Intentó modernizar la Iglesia, o al menos sacudir sus cimientos más rígidos. Abrió puertas, quizá no todas las que algunos quisiéramos, pero las abrió. Dio un protagonismo inédito a las mujeres en ciertos espacios eclesiásticos, aunque la deuda histórica siga pendiente. Endureció, como nunca antes, la postura frente al horror de la pederastia clerical, buscando romper el pacto de silencio, aunque la herida siga supurando y exigiendo más. Protegió o intentó proteger a minorías, habló de acoger al diferente, al que no encaja en el molde.


Y lo hizo sin titubear en sus convicciones fundamentales. Mantuvo su postura firme en temas doctrinales, pero su énfasis siempre estuvo en la misericordia, en la acogida, en el amor práctico por encima de la condena fácil. Eso, en un mundo polarizado y en una institución con siglos de rigidez, es profundamente revolucionario.


Hoy, casi doce años después de aquel marzo de 2013, empiezo a entender qué celebraba el mundo. Aquella alegría no era solo por un nuevo Papa, sino por la sensación, quizás de la esperanza, de que uno de los nuestros, alguien que hablaba el lenguaje de la calle, que entendía el dolor del pueblo y que no temía ensuciarse las manos ni la sotana, había llegado al Vaticano. Alguien dispuesto a usar ese poder no para perpetuarlo, sino para señalar otro camino. Se sintió como si la Iglesia, por un momento, bajara del pedestal y se pusiera a caminar junto a la gente común.
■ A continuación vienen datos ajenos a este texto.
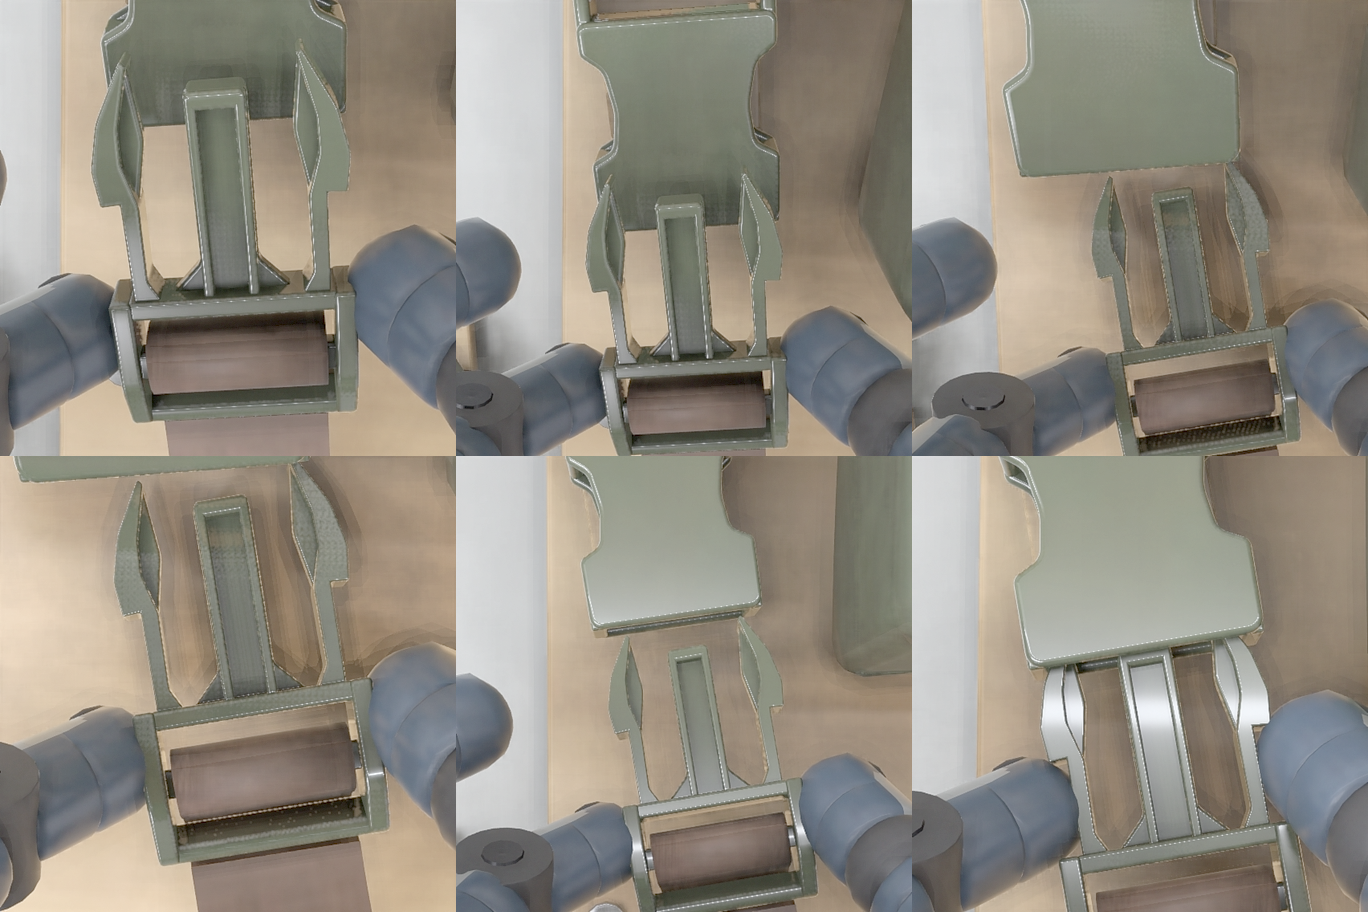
El pueblo, dicen, nunca se equivoca del todo en sus intuiciones profundas. Y la intuición aquel día era que algo distinto estaba naciendo. Ojalá ese cambio, esa brisa fresca de humanidad y compromiso con los últimos, sea duradero, que eche raíces profundas más allá de su pontificado.
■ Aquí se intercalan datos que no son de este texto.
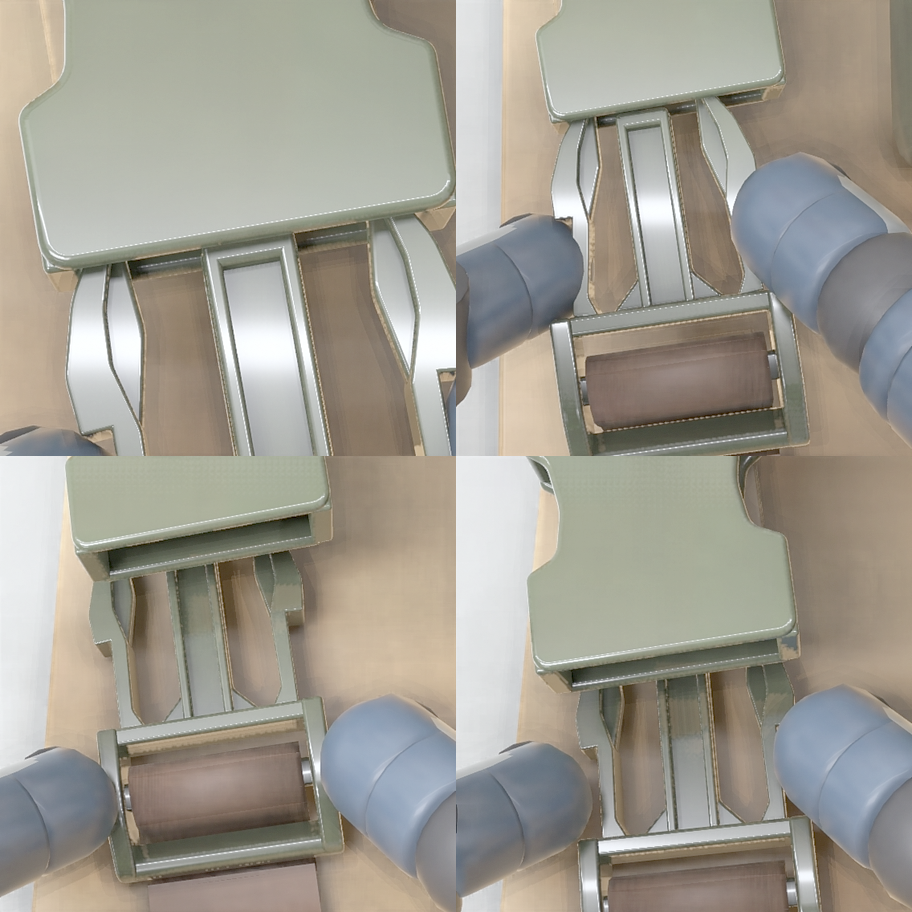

La tradición dicta que, cuando llegue el momento final de un Papa, se le desee que descanse en paz. Pero si soy sincero conmigo mismo, con Francisco siento algo distinto. Espero, casi egoístamente, que él no descanse del todo. Que su espíritu inquieto siga haciendo lío desde donde esté. Que siga trabajando, influyendo, inspirando a todos aquellos que ahora siguen su camino, intentando continuar las múltiples tareas que él empezó y que aún están clamorosamente pendientes. Que su ejemplo siga siendo esa voz incómoda y necesaria que nos impide caer en la indiferencia. Porque el mundo, y claro, también la Iglesia, necesita desesperadamente seguir escuchando esa voz.
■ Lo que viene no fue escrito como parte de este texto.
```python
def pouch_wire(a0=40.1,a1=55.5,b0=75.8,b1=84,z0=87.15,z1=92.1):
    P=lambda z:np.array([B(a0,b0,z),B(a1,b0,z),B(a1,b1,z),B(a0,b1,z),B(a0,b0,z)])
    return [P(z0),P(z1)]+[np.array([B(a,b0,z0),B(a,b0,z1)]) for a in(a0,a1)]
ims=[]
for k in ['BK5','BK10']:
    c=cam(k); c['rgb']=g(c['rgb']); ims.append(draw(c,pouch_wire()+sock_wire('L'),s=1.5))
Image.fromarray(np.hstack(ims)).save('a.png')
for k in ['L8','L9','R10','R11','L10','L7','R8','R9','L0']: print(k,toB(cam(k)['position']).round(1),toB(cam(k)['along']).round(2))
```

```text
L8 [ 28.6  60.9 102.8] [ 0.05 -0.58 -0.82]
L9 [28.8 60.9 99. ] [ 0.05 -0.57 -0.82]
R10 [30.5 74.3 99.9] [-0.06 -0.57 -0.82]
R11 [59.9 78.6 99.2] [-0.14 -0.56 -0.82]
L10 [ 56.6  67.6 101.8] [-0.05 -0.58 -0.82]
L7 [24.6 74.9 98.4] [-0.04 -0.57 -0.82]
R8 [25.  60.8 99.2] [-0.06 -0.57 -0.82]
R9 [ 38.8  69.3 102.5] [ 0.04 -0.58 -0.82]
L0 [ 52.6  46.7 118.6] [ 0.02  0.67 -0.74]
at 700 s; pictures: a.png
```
Hoy, mientras el mundo llora su partida, me uno al clamor universal con la certeza de que su mensaje trascenderá el tiempo. Porque cuando un hombre camina con los olvidados, defiende la creación y se planta frente a los poderosos, ya no es solo un líder religioso: es una luz que ilumina el camino de la humanidad. Y esa luz, la luz de Francisco, seguirá brillando mucho más después de su partida.